家族について共同社会と記すのも自由社のみ

 それどころではない。公民教科書の立場は、家族を解体しようとするものである。②の項目について検討してみると、最も典型的な共同社会である家族について、「共同社会」ときちんと定義しているのも自由社だけである。他の5社はと言えば、「基礎的な社会集団」とするのが育鵬社と帝国書院の2社であり、東京書籍、日本文教出版、教育出版の3社は単に「社会集団」と定義するだけである。きわめて浅薄な定義である。ちなみに、国際人権規約(B規約)第23条第1項は、家族を「社会の自然かつ基礎的な単位であり」と定義し、家族が利益社会ではなく共同社会であることを明確にしている。

 それどころか、家族に関する記述量(➀の項目)について検討してみても、今や、6社中4社は、家族のために特別な単元を割くことをしない。3社は10行前後しか家族論に充てていない。教育出版に至っては、4行しか充てていないのである。家族の単元を設けているのは自由社が2単元、育鵬社が1単元であり、2社だけである。恐ろしい話である。

 細かい話をすれば、平成27(2015)年の採択戦に参加した7社の公民教科書の中では、自由社と育鵬社以外に帝国書院も家族の単元を設けていた。だが、なぜか、帝国書院は、令和2(2020)年度採択戦では家族のための特別な単元をなくしてしまったのである。

グローバリズムに立った平成20年学習指導要領

 なぜ、ここまで家族教育が無視されることになっていったのか。平成20(2008)年3月の改訂学習指導要領では、「家族」と「地域社会」という言葉が消えていた。その結果、「家族」論を展開しなくても検定合格できるようになったのである。
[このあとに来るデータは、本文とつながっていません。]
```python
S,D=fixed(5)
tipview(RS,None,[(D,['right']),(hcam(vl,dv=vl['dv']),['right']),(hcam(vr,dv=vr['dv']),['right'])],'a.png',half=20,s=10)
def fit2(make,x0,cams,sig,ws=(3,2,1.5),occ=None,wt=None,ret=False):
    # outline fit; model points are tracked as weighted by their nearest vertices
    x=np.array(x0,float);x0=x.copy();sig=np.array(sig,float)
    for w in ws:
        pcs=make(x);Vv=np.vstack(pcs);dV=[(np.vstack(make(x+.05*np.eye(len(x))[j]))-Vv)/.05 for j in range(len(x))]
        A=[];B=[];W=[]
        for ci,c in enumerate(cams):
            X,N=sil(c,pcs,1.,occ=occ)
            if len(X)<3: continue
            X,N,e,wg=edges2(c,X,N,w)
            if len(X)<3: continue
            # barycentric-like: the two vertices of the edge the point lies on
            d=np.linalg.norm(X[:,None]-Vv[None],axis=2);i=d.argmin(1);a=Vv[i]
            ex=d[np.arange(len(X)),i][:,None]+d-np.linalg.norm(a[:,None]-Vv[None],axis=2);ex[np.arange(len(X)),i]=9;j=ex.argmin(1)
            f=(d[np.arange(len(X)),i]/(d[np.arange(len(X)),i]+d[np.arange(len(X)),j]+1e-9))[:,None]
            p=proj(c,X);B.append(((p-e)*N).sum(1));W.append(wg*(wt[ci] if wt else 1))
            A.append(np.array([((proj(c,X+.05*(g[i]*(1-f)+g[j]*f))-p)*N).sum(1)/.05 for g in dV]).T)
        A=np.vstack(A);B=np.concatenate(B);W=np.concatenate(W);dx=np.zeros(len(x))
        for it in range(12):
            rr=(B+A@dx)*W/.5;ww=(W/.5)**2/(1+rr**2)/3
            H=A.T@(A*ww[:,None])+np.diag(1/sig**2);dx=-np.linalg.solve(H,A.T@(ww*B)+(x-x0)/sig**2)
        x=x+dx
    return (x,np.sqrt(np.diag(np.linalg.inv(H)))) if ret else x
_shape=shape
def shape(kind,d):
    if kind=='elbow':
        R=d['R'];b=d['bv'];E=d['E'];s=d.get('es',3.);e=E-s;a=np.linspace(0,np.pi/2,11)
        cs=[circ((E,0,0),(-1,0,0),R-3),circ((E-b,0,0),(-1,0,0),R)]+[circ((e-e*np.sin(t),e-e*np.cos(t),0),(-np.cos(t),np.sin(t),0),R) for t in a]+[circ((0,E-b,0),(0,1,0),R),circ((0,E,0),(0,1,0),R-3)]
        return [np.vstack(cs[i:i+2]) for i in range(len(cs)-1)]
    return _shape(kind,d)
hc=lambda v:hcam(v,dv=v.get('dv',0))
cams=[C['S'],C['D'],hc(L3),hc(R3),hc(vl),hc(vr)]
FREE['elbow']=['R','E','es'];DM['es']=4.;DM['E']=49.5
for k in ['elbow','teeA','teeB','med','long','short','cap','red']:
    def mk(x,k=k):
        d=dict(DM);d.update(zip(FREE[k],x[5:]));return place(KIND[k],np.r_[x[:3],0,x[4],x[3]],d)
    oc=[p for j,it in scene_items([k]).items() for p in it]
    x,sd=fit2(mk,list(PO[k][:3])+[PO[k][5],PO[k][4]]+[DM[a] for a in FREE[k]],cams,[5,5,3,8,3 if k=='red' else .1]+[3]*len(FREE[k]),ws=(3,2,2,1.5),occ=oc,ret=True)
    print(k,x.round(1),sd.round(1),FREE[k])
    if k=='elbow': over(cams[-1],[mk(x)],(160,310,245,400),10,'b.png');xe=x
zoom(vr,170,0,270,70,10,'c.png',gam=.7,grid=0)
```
 歴史を振り返ると、かつては30頁も40頁も家族論に割いている教科書が存在したし、当然に家族のための単元を設けていた。だが、昭和56(1981)~58年度使用版になると平均7頁に、平成18(2006)~23年度使用版では平均3頁に減少していた。そして、平成20年指導要領とともに、一挙に家族の単元を設ける教科書が少数派になってしまったのである(拙著『安倍談話と歴史・公民教科書』自由社、2016年、246頁以下)。

 この平成20年指導要領でも29年指導要領でも、社会科と〔公民的分野〕の目標として、「グローバル化する国際社会に主体的に生きる平和で民主的な国家及び社会の形成者に必要な公民としての資質・能力の基礎を次のとおり育成することを目指す」と宣言されている。

 令和元年度検定に立ち会ったとき、私はグローバリズムの押し付けを異常なまでに実感することになった。グローバリズムは、家族と国家を解体しながら前進する。もともと日本の教育では昭和20年代以来国家論は存在しないが、グローバリズムの導入に伴い、家族論も不要なものになった。その結果が、家族に関する単元の消滅という事態である。

 このように家族を軽視する教育こそが、親の懲戒権廃止という政策の背景に存在するのだと私は考えるものである。